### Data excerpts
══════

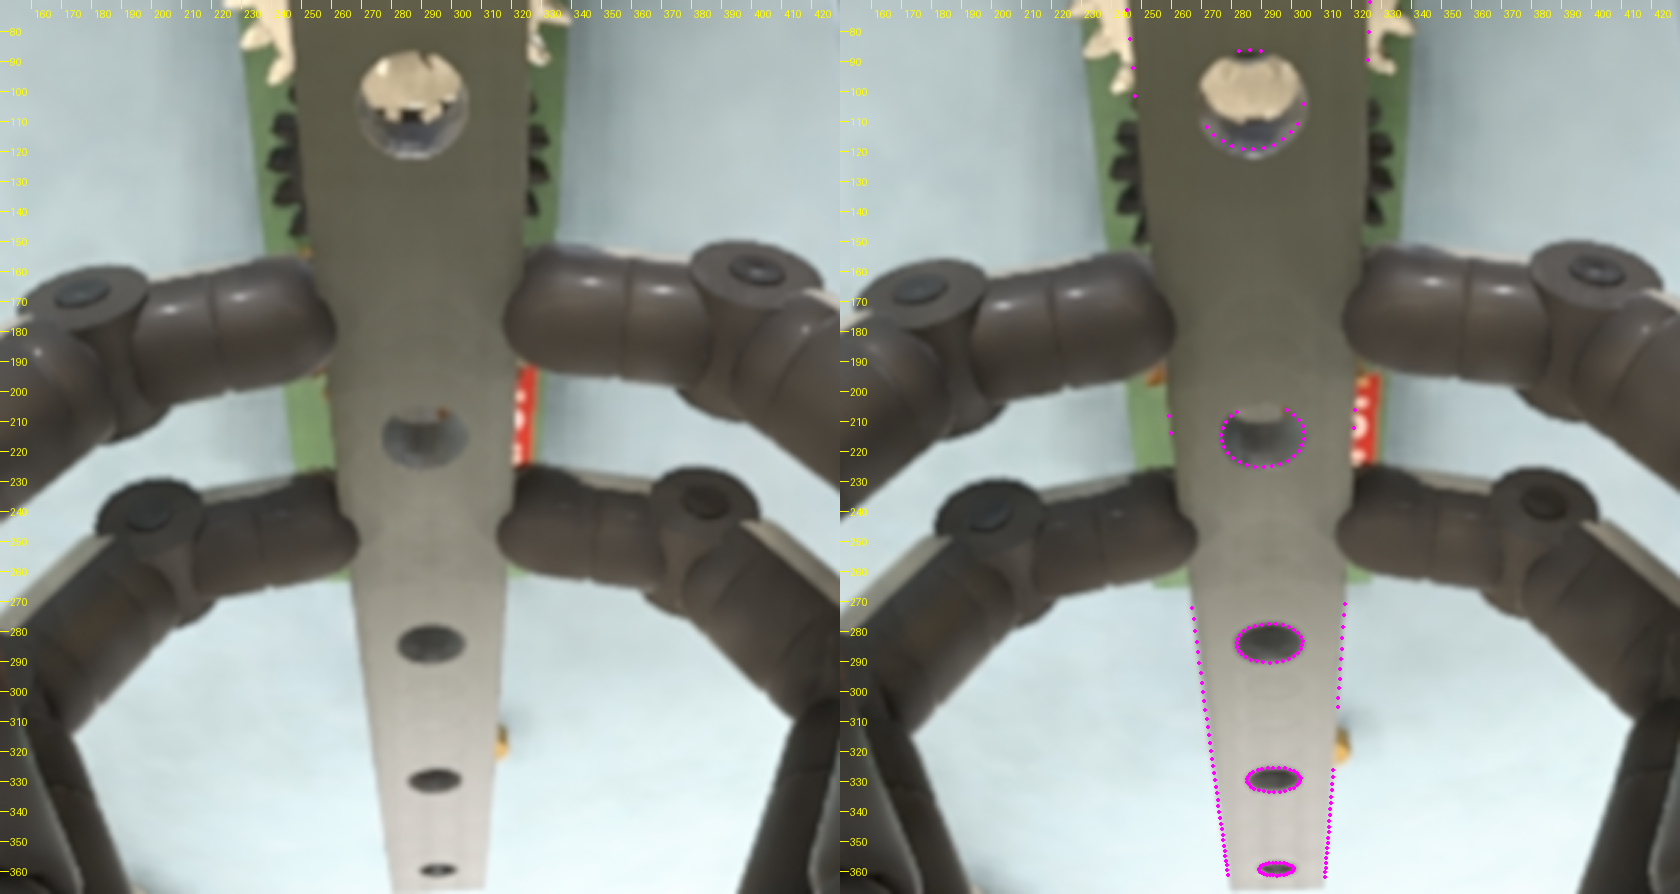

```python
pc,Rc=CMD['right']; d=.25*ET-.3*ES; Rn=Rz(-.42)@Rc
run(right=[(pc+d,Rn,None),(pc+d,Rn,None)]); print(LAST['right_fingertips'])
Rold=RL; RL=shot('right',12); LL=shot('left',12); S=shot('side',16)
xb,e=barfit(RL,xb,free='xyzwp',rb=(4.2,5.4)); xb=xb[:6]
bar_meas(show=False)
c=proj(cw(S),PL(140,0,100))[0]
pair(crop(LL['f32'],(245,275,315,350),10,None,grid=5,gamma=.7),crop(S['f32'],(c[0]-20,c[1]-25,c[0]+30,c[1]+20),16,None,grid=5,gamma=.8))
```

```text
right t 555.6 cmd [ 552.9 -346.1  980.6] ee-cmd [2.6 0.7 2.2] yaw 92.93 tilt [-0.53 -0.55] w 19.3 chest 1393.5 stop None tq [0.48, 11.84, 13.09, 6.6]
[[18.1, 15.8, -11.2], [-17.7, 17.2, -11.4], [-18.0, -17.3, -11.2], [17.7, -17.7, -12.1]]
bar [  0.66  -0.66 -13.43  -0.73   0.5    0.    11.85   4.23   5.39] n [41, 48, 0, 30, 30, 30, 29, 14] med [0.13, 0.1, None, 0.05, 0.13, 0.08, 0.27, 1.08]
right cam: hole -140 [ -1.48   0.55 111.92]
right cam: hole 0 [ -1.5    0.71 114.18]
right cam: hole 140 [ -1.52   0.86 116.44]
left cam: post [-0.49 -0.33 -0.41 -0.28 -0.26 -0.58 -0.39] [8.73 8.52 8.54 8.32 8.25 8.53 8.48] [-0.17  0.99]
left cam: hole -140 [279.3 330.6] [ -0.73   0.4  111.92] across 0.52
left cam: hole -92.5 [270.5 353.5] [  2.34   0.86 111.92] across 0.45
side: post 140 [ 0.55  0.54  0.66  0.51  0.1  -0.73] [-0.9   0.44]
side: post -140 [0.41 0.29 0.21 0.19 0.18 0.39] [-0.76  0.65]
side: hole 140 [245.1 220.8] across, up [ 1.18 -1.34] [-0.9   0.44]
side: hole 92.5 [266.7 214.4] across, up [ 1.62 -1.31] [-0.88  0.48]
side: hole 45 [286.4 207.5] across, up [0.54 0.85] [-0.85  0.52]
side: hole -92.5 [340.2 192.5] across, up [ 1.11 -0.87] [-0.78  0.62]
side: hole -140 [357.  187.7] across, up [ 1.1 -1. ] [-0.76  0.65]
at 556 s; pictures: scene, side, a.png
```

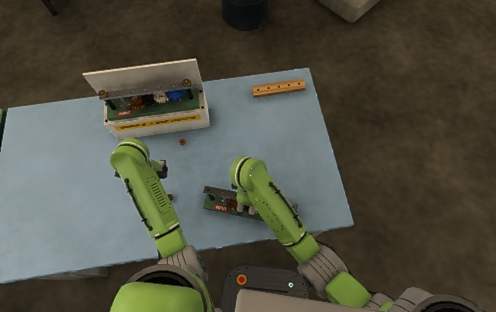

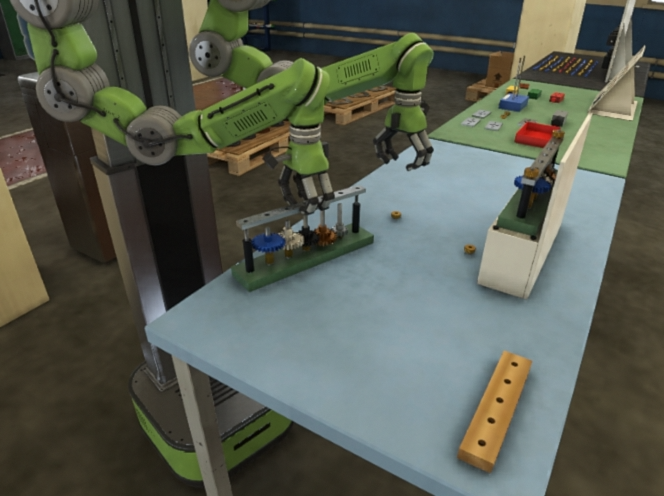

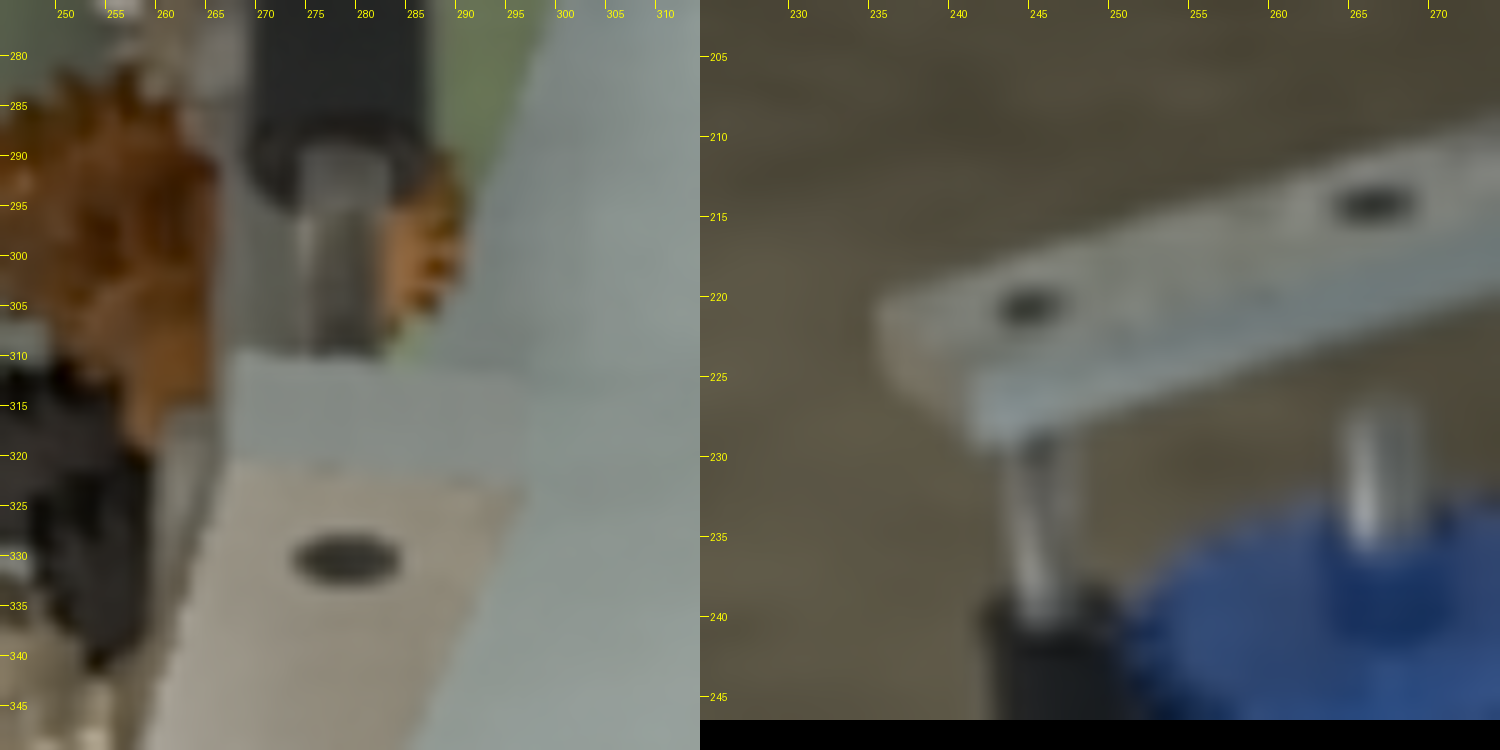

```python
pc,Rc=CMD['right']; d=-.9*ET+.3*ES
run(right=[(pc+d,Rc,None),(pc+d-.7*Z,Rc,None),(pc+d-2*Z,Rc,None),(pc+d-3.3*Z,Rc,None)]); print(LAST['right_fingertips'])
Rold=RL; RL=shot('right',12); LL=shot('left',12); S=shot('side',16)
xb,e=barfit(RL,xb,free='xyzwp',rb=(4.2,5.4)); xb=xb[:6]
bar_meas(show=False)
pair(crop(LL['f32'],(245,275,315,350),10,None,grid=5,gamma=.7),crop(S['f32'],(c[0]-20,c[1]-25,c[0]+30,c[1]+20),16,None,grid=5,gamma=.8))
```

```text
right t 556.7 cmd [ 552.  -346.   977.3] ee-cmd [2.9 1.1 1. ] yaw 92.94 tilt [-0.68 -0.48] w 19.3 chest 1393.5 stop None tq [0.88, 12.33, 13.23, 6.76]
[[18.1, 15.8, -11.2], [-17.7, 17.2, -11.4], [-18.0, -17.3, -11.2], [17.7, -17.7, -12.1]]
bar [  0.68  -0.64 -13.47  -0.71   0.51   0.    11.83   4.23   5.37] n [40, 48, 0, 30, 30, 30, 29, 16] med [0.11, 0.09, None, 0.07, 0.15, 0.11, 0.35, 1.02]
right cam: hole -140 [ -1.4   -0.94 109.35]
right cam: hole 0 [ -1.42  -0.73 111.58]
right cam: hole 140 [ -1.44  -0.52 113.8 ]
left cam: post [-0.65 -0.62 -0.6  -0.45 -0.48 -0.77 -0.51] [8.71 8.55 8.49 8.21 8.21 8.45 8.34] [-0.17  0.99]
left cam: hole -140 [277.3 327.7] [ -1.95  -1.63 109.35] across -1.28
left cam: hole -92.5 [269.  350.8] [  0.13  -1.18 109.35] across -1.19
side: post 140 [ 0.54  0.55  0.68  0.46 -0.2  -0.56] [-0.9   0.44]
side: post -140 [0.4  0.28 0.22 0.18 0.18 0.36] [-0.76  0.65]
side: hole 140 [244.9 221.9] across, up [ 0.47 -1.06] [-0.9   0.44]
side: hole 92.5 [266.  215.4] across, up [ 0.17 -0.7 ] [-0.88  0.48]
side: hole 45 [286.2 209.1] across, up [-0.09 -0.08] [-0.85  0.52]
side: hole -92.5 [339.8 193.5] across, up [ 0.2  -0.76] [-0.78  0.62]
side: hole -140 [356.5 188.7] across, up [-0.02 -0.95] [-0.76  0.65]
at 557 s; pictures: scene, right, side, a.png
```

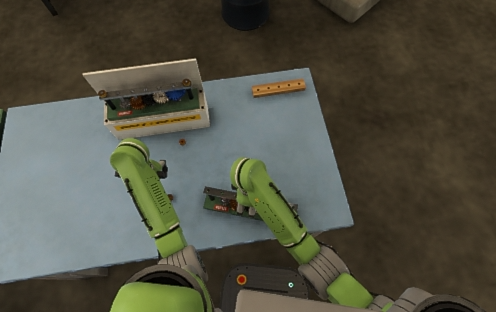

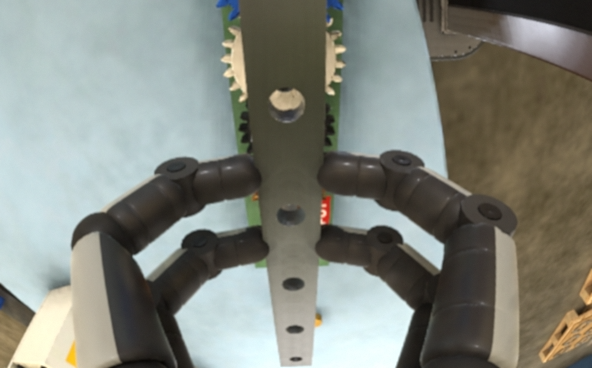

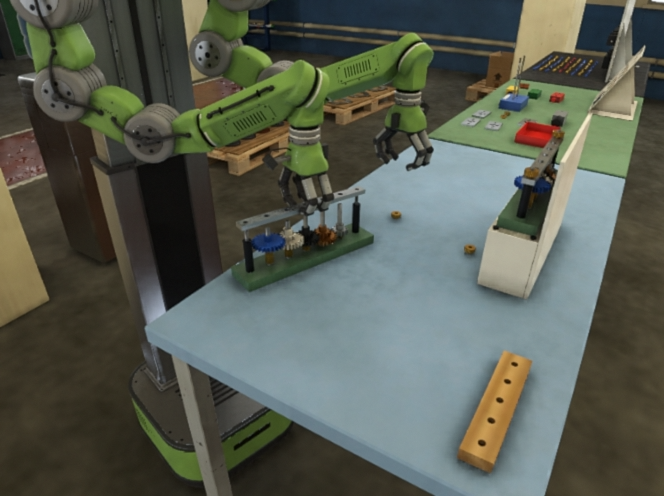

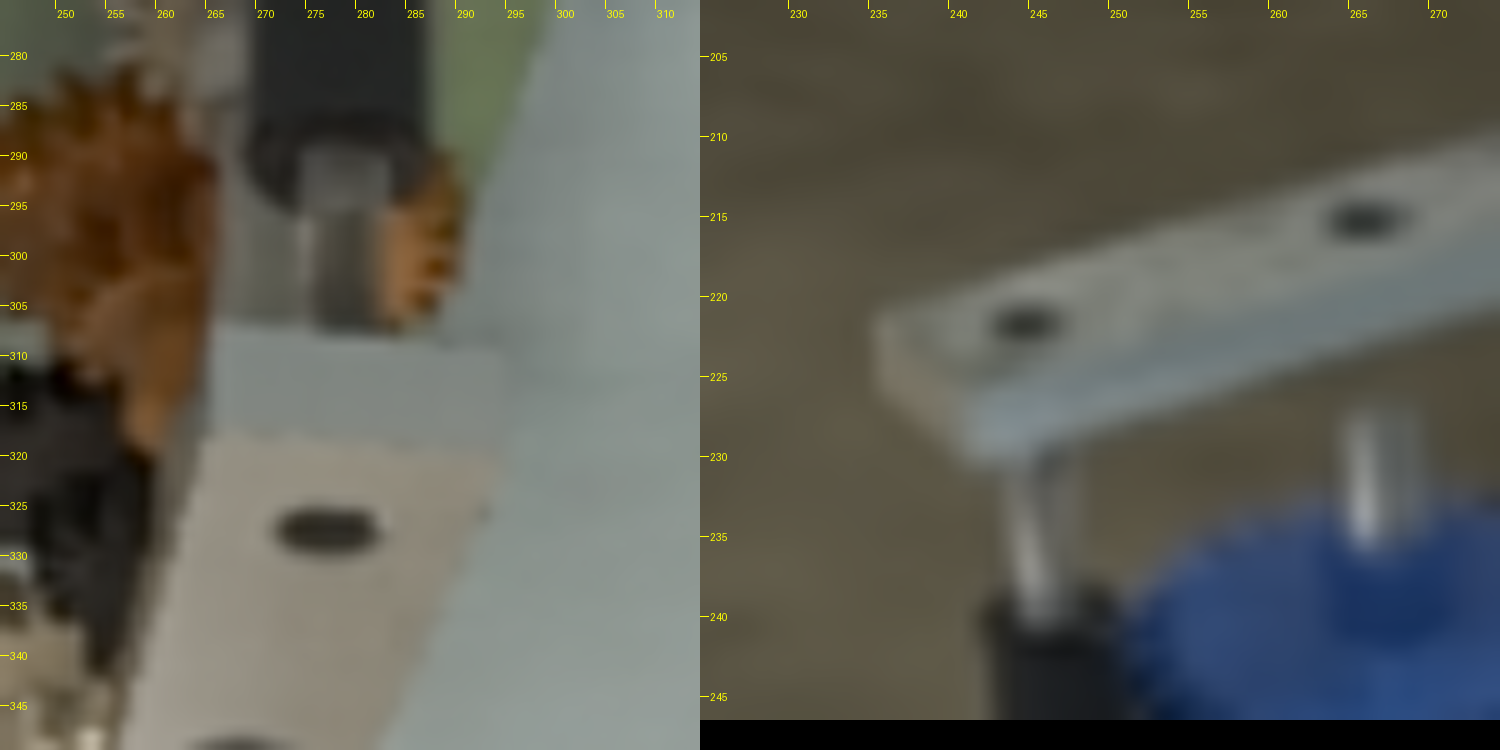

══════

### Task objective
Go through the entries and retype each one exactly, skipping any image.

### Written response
```python
pc,Rc=CMD['right']; d=.25*ET-.3*ES; Rn=Rz(-.42)@Rc
run(right=[(pc+d,Rn,None),(pc+d,Rn,None)]); print(LAST['right_fingertips'])
Rold=RL; RL=shot('right',12); LL=shot('left',12); S=shot('side',16)
xb,e=barfit(RL,xb,free='xyzwp',rb=(4.2,5.4)); xb=xb[:6]
bar_meas(show=False)
c=proj(cw(S),PL(140,0,100))[0]
pair(crop(LL['f32'],(245,275,315,350),10,None,grid=5,gamma=.7),crop(S['f32'],(c[0]-20,c[1]-25,c[0]+30,c[1]+20),16,None,grid=5,gamma=.8))
```

```text
right t 555.6 cmd [ 552.9 -346.1  980.6] ee-cmd [2.6 0.7 2.2] yaw 92.93 tilt [-0.53 -0.55] w 19.3 chest 1393.5 stop None tq [0.48, 11.84, 13.09, 6.6]
[[18.1, 15.8, -11.2], [-17.7, 17.2, -11.4], [-18.0, -17.3, -11.2], [17.7, -17.7, -12.1]]
bar [  0.66  -0.66 -13.43  -0.73   0.5    0.    11.85   4.23   5.39] n [41, 48, 0, 30, 30, 30, 29, 14] med [0.13, 0.1, None, 0.05, 0.13, 0.08, 0.27, 1.08]
right cam: hole -140 [ -1.48   0.55 111.92]
right cam: hole 0 [ -1.5    0.71 114.18]
right cam: hole 140 [ -1.52   0.86 116.44]
left cam: post [-0.49 -0.33 -0.41 -0.28 -0.26 -0.58 -0.39] [8.73 8.52 8.54 8.32 8.25 8.53 8.48] [-0.17  0.99]
left cam: hole -140 [279.3 330.6] [ -0.73   0.4  111.92] across 0.52
left cam: hole -92.5 [270.5 353.5] [  2.34   0.86 111.92] across 0.45
side: post 140 [ 0.55  0.54  0.66  0.51  0.1  -0.73] [-0.9   0.44]
side: post -140 [0.41 0.29 0.21 0.19 0.18 0.39] [-0.76  0.65]
side: hole 140 [245.1 220.8] across, up [ 1.18 -1.34] [-0.9   0.44]
side: hole 92.5 [266.7 214.4] across, up [ 1.62 -1.31] [-0.88  0.48]
side: hole 45 [286.4 207.5] across, up [0.54 0.85] [-0.85  0.52]
side: hole -92.5 [340.2 192.5] across, up [ 1.11 -0.87] [-0.78  0.62]
side: hole -140 [357.  187.7] across, up [ 1.1 -1. ] [-0.76  0.65]
at 556 s; pictures: scene, side, a.png
```




```python
pc,Rc=CMD['right']; d=-.9*ET+.3*ES
run(right=[(pc+d,Rc,None),(pc+d-.7*Z,Rc,None),(pc+d-2*Z,Rc,None),(pc+d-3.3*Z,Rc,None)]); print(LAST['right_fingertips'])
Rold=RL; RL=shot('right',12); LL=shot('left',12); S=shot('side',16)
xb,e=barfit(RL,xb,free='xyzwp',rb=(4.2,5.4)); xb=xb[:6]
bar_meas(show=False)
pair(crop(LL['f32'],(245,275,315,350),10,None,grid=5,gamma=.7),crop(S['f32'],(c[0]-20,c[1]-25,c[0]+30,c[1]+20),16,None,grid=5,gamma=.8))
```

```text
right t 556.7 cmd [ 552.  -346.   977.3] ee-cmd [2.9 1.1 1. ] yaw 92.94 tilt [-0.68 -0.48] w 19.3 chest 1393.5 stop None tq [0.88, 12.33, 13.23, 6.76]
[[18.1, 15.8, -11.2], [-17.7, 17.2, -11.4], [-18.0, -17.3, -11.2], [17.7, -17.7, -12.1]]
bar [  0.68  -0.64 -13.47  -0.71   0.51   0.    11.83   4.23   5.37] n [40, 48, 0, 30, 30, 30, 29, 16] med [0.11, 0.09, None, 0.07, 0.15, 0.11, 0.35, 1.02]
right cam: hole -140 [ -1.4   -0.94 109.35]
right cam: hole 0 [ -1.42  -0.73 111.58]
right cam: hole 140 [ -1.44  -0.52 113.8 ]
left cam: post [-0.65 -0.62 -0.6  -0.45 -0.48 -0.77 -0.51] [8.71 8.55 8.49 8.21 8.21 8.45 8.34] [-0.17  0.99]
left cam: hole -140 [277.3 327.7] [ -1.95  -1.63 109.35] across -1.28
left cam: hole -92.5 [269.  350.8] [  0.13  -1.18 109.35] across -1.19
side: post 140 [ 0.54  0.55  0.68  0.46 -0.2  -0.56] [-0.9   0.44]
side: post -140 [0.4  0.28 0.22 0.18 0.18 0.36] [-0.76  0.65]
side: hole 140 [244.9 221.9] across, up [ 0.47 -1.06] [-0.9   0.44]
side: hole 92.5 [266.  215.4] across, up [ 0.17 -0.7 ] [-0.88  0.48]
side: hole 45 [286.2 209.1] across, up [-0.09 -0.08] [-0.85  0.52]
side: hole -92.5 [339.8 193.5] across, up [ 0.2  -0.76] [-0.78  0.62]
side: hole -140 [356.5 188.7] across, up [-0.02 -0.95] [-0.76  0.65]
at 557 s; pictures: scene, right, side, a.png
```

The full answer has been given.